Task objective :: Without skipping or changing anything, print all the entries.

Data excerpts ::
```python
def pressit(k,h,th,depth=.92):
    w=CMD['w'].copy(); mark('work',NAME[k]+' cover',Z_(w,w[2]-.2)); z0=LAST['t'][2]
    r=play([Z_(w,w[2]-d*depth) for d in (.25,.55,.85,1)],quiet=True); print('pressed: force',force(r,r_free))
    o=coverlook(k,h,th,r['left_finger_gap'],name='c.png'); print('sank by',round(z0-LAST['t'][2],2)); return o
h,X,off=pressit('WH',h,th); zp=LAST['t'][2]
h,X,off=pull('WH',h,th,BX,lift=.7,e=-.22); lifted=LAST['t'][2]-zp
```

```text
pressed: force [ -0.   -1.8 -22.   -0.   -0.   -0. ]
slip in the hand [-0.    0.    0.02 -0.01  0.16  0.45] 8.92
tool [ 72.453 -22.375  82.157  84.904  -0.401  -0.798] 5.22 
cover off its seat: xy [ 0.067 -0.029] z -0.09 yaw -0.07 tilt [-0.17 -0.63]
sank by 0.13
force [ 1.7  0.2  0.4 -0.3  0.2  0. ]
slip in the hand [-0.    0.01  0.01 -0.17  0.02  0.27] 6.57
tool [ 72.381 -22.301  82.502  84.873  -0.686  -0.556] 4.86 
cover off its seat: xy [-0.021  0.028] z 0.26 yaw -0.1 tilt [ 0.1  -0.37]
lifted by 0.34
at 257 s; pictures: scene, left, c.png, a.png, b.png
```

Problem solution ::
```python
def pressit(k,h,th,depth=.92):
    w=CMD['w'].copy(); mark('work',NAME[k]+' cover',Z_(w,w[2]-.2)); z0=LAST['t'][2]
    r=play([Z_(w,w[2]-d*depth) for d in (.25,.55,.85,1)],quiet=True); print('pressed: force',force(r,r_free))
    o=coverlook(k,h,th,r['left_finger_gap'],name='c.png'); print('sank by',round(z0-LAST['t'][2],2)); return o
h,X,off=pressit('WH',h,th); zp=LAST['t'][2]
h,X,off=pull('WH',h,th,BX,lift=.7,e=-.22); lifted=LAST['t'][2]-zp
```

```text
pressed: force [ -0.   -1.8 -22.   -0.   -0.   -0. ]
slip in the hand [-0.    0.    0.02 -0.01  0.16  0.45] 8.92
tool [ 72.453 -22.375  82.157  84.904  -0.401  -0.798] 5.22 
cover off its seat: xy [ 0.067 -0.029] z -0.09 yaw -0.07 tilt [-0.17 -0.63]
sank by 0.13
force [ 1.7  0.2  0.4 -0.3  0.2  0. ]
slip in the hand [-0.    0.01  0.01 -0.17  0.02  0.27] 6.57
tool [ 72.381 -22.301  82.502  84.873  -0.686  -0.556] 4.86 
cover off its seat: xy [-0.021  0.028] z 0.26 yaw -0.1 tilt [ 0.1  -0.37]
lifted by 0.34
at 257 s; pictures: scene, left, c.png, a.png, b.png
```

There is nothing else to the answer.